A new framework for generative diffusion models was developed by researchers at Science Tokyo, significantly improving generative AI models. The method reinterpreted Schrödinger bridge models as variational autoencoders with infinitely many latent variables, reducing computational costs and preventing overfitting. By appropriately interrupting the training of the encoder, this approach enabled development of more efficient generative AI, with broad applicability beyond standard diffusion models.

Diffusion models are among the most widely used approaches in generative AI for creating images and audio. These models generate new data by gradually adding noise (noising) to real samples and then learning how to reverse that process (denoising) back into realistic data. A widely used version, the score-based model, achieves this by the diffusion process connecting the prior to the data with a sufficiently long-time interval. This method, however, has a limitation that when the data differs strongly from the prior, the time intervals of the noising and denoising processes become longer, which causes slowing down sample generation.
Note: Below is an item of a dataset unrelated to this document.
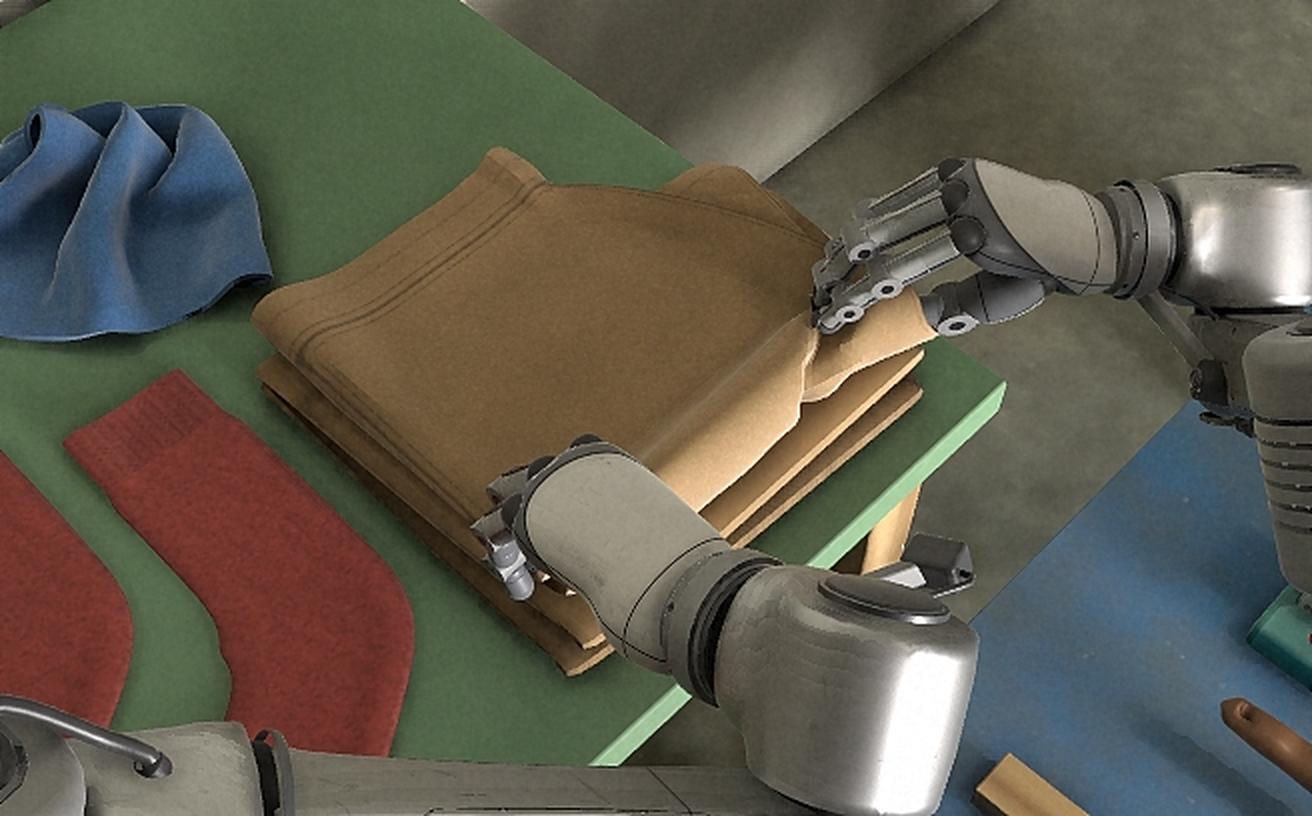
Now, a research team from Institute of Science Tokyo (Science Tokyo), Japan, has proposed a new framework for diffusion models that is faster and computationally less demanding. They achieved this by reinterpreting Schrödinger bridge (SB) models, a type of diffusion model, as variational autoencoders (VAEs).

The study was led by graduate student Mr. Kentaro Kaba and Professor Masayuki Ohzeki from the Department of Physics at Science Tokyo, in collaboration with Mr. Reo Shimizu (then a graduate student) and Associate Professor Yuki Sugiyama from the Graduate School of Information Sciences at Tohoku University, Japan. Their findings were published in the Physical Review Research on September 3, 2025.
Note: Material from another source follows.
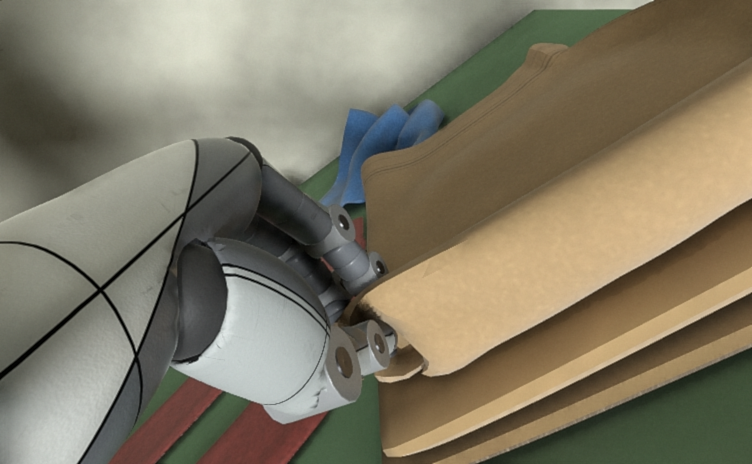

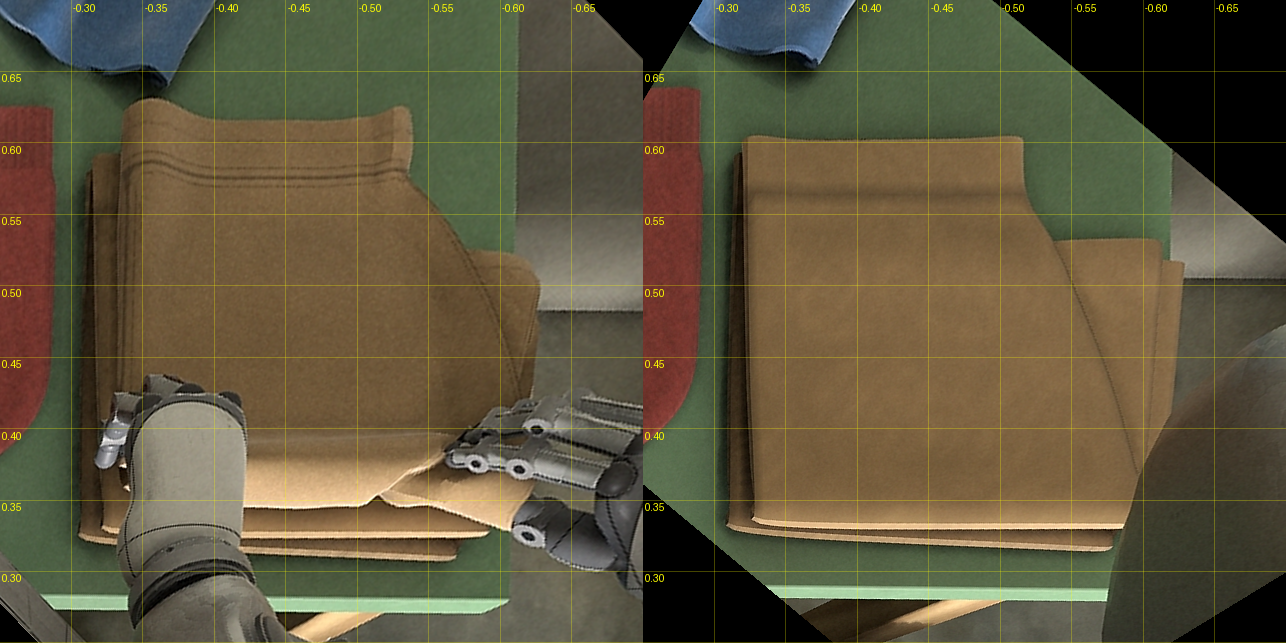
SB models offer greater flexibility than standard score-based models because they can connect any two probability distributions over a finite time using a stochastic differential equation (SDE). This supports more complex noising processes and higher-quality sample generation. The trade-off, however, is that SB models are mathematically complex and expensive to train.

The proposed method addresses this by reformulating SB models as VAEs with multiple latent variables. “The key insight lies in extending the number of latent variables from one to infinity, leveraging the data-processing inequality. This perspective enables us to interpret SB-type models within the framework of VAEs,” says Kaba.
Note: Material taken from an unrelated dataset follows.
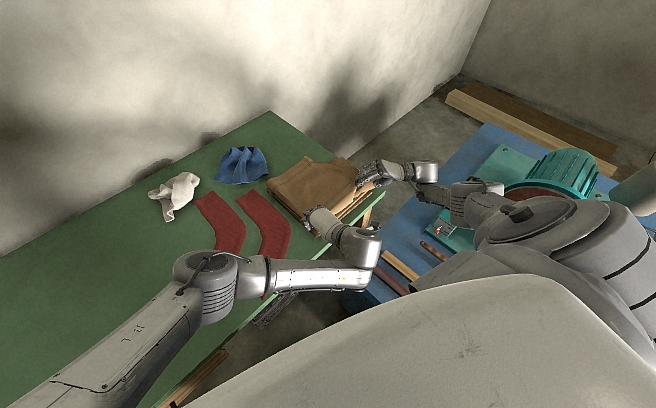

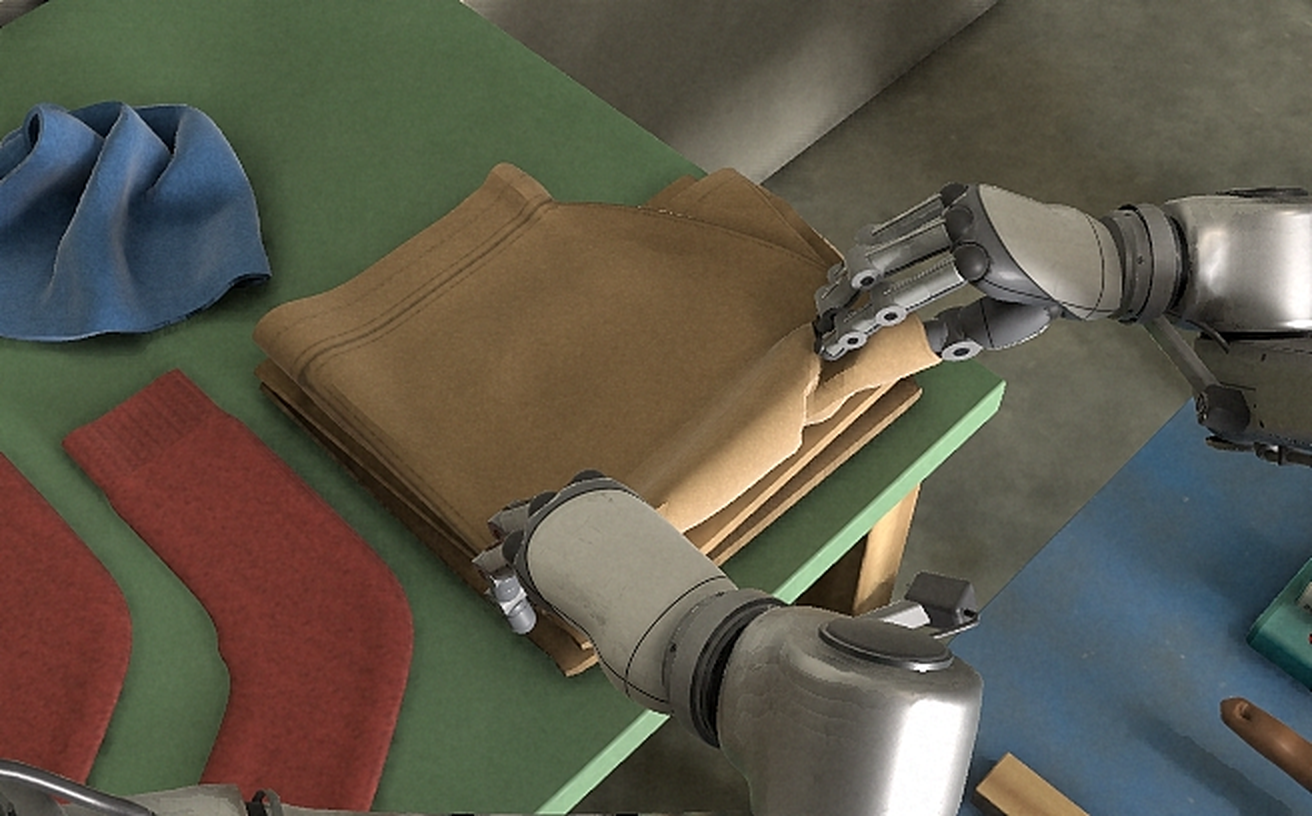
In this setup, the encoder represents the forward process that maps real data onto a noisy latent space, while the decoder reverses the process to reconstruct realistic samples, and both processes are modeled as SDEs learned by neural networks.

The model employs a training objective with two components. The first is the prior loss, which ensures that the encoder correctly maps the data distribution to the prior distribution. The second is drift matching, which trains the decoder to mimic the dynamics of the reverse encoder process. Moreover, once the prior loss stabilizes, encoder training can be stopped early. This allows us to complete learning faster, reducing the risk of overfitting and preserving high accuracy in SB models.

“The objective function is composed of the prior loss and drift matching parts, which characterizes the training of neural networks in the encoder and the decoder, respectively. Together, they reduce the computational cost of training SB-type models. It was demonstrated that interrupting the training of the encoder mitigated the challenge of overfitting,” explains Ohzeki.

This approach is flexible and can be applied to other probabilistic rule sets, even non-Markov processes, making it a broadly applicable training scheme.